When I was teaching, I used to go traveling for the week, mostly to Europe. The weather wasn’t all that bad, it was off-season and cheaper and there were fewer tourists. I’d pick one place for the week. One year it was Rome. Another year it was Vienna. I can’t remember how many times it was London.
Today I have laundry to do. I’m tired of looking at it in the hall. Looks like a big day ahead of me.
Categories: Musings
Tags: cloud of snow, daredevils, de-icer, Europe, freezing day, plowing and shoveling, Rome, sand storm, school vacation, snow blindness, tobaggon, traveling, Vienna
Comments: 14 Comments
February 15, 2015
The Cape has the only blizzard. Everywhere else has a major snowstorm. The wind is the difference. It has been as high as 65 MPH here but is now slowing down. The snow has stopped in Boston. We will be the last holdout. Bitter cold is coming tonight. In Boston the wind chill will be -30˚. During the rest of the week the temperature will hover around 0˚. At the storm’s strongest, 4 inches of snow an hour fell last night. This winter has jumped from the 9th snowiest on record to the third, and winter is far from over.
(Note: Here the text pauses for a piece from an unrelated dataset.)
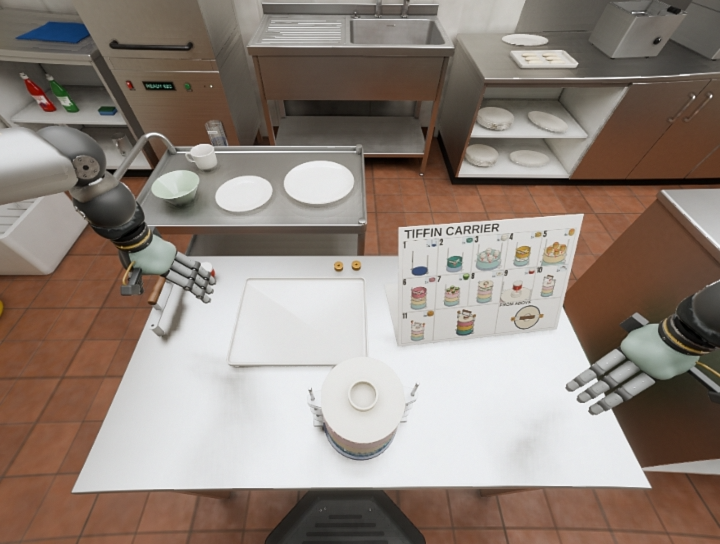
They are predicting another snow storm for Tuesday but a small one, only a few inches. The last two weeks have been described as an historic event.
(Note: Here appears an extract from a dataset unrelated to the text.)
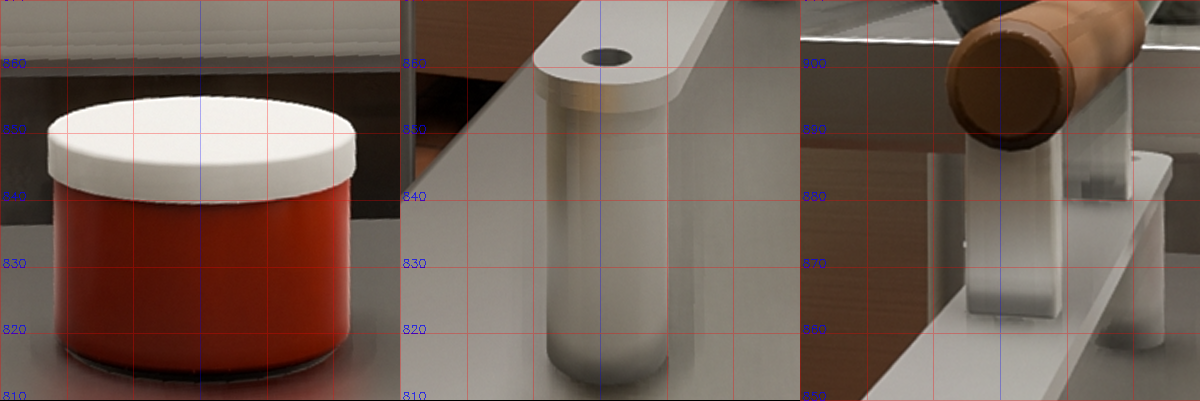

I find myself talking aloud. I suspect it has to do with being stuck in the house with only the dog and cats for company. Gracie is the best listener. She looks right at me when I’m talking to her. She could be thinking I’m crazy, but I prefer to believe she is intently listening to what I have to say.
My Sunday papers are somewhere near the driveway. I am having withdrawal. When I opened the front door, I figured if I could see the papers I’d go get them. I didn’t even see the driveway.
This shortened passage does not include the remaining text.